Chapter 5. International Comparison: 2026 Global Trends
Japan is changing its pricing formulas, but other major HTA bodies are also changing their policies in 2026.
| Country | 2026 Policy Outlook | HTA Role |
| Japan | 15% cap on HTA price cuts; dynamic re-evaluation. | Adjusts prices after the drug is listed. |
| UK (NICE) | Increased the threshold from £20k-£30k to £25k-£35k per QALY in April 2026. | Decides if the insurance covers the drug (Gatekeeper). |
| Germany | Focuses on “added therapeutic benefit” for price talks. | Price negotiation based on evidence. |
The UK’s NICE increased its threshold for the first time in over 20 years to support industry growth and patient access. This is different from Japan, which focuses on controlling costs with mathematical formulas.
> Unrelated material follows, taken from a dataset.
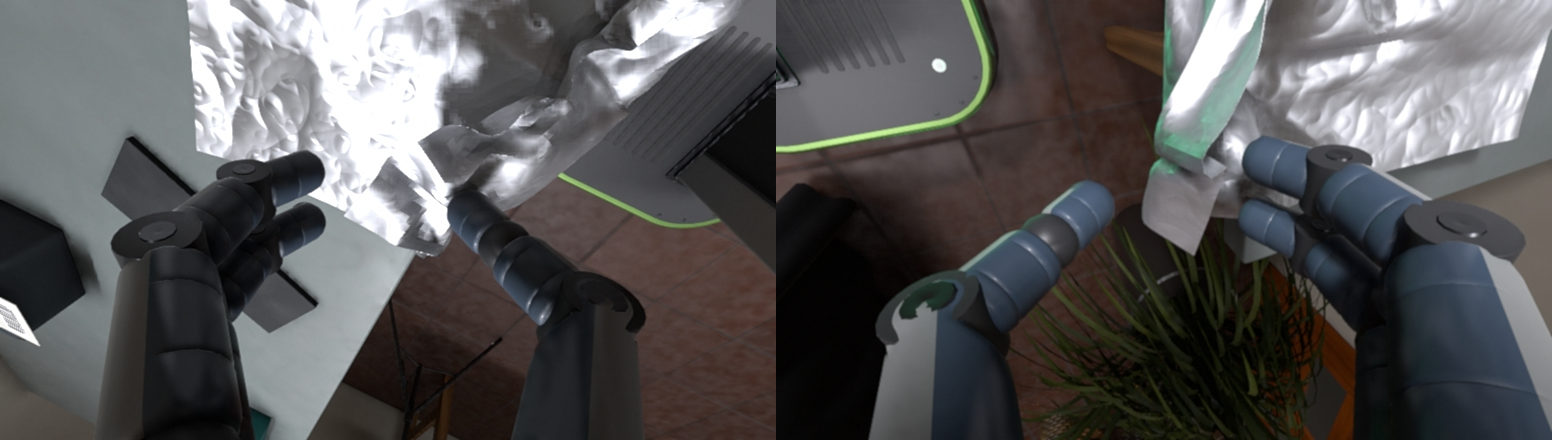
Chapter 6. Real-World Evidence and Success Stories
Japan is using more Real-World Data (RWD), such as health insurance claims (receipt data), to confirm a drug’s value in real clinical practice.
- Success Case (Dapagliflozin): The government evaluated this SGLT2 inhibitor for Chronic Kidney Disease (CKD). The analysis combined clinical trial data with Japanese RWD. It proved that the drug significantly reduces long-term dialysis costs. The ICER was about 1.28 million yen per QALY. This is well below the 5 million yen threshold, proving the drug is highly cost-effective.
Conclusion
In 2026, Japan enters the “Second Stage” of its HTA system. Evaluating a drug’s value is now a dynamic process that lasts throughout its time on the market. The 15% reduction cap and the new re-evaluation rules mean that economic evidence must be strong not just at launch, but always. For everyone in the healthcare industry, showing long-term economic value with Japanese data is now the most important key to success.
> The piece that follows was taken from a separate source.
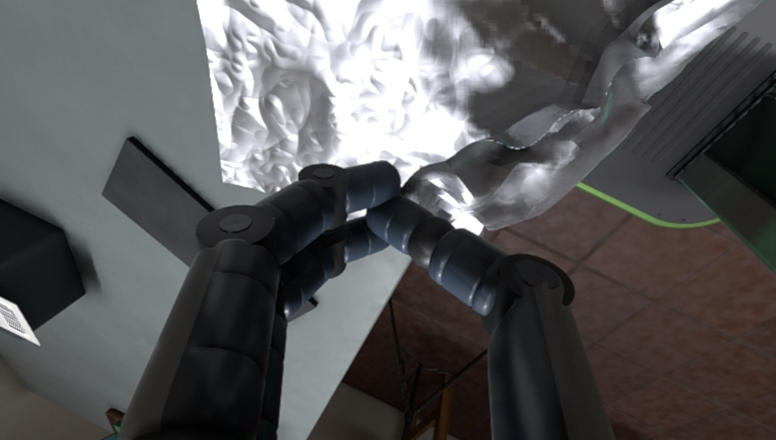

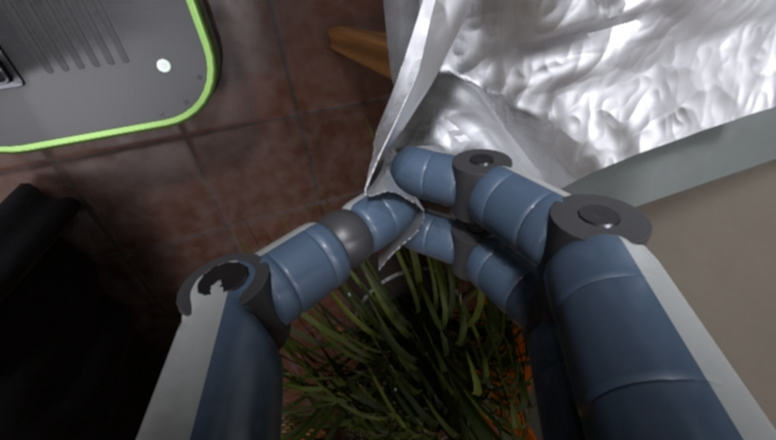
For me, the true “art of learning” in this field is not just tracking the changing formulas, but understanding how these policies ultimately affect real-world well-being. Keeping a steady eye on this balance is a core part of my ongoing inquiry.
Disclaimer: The views and opinions expressed in this article are solely those of the author and do not necessarily reflect the official policy or position of any affiliated organizations.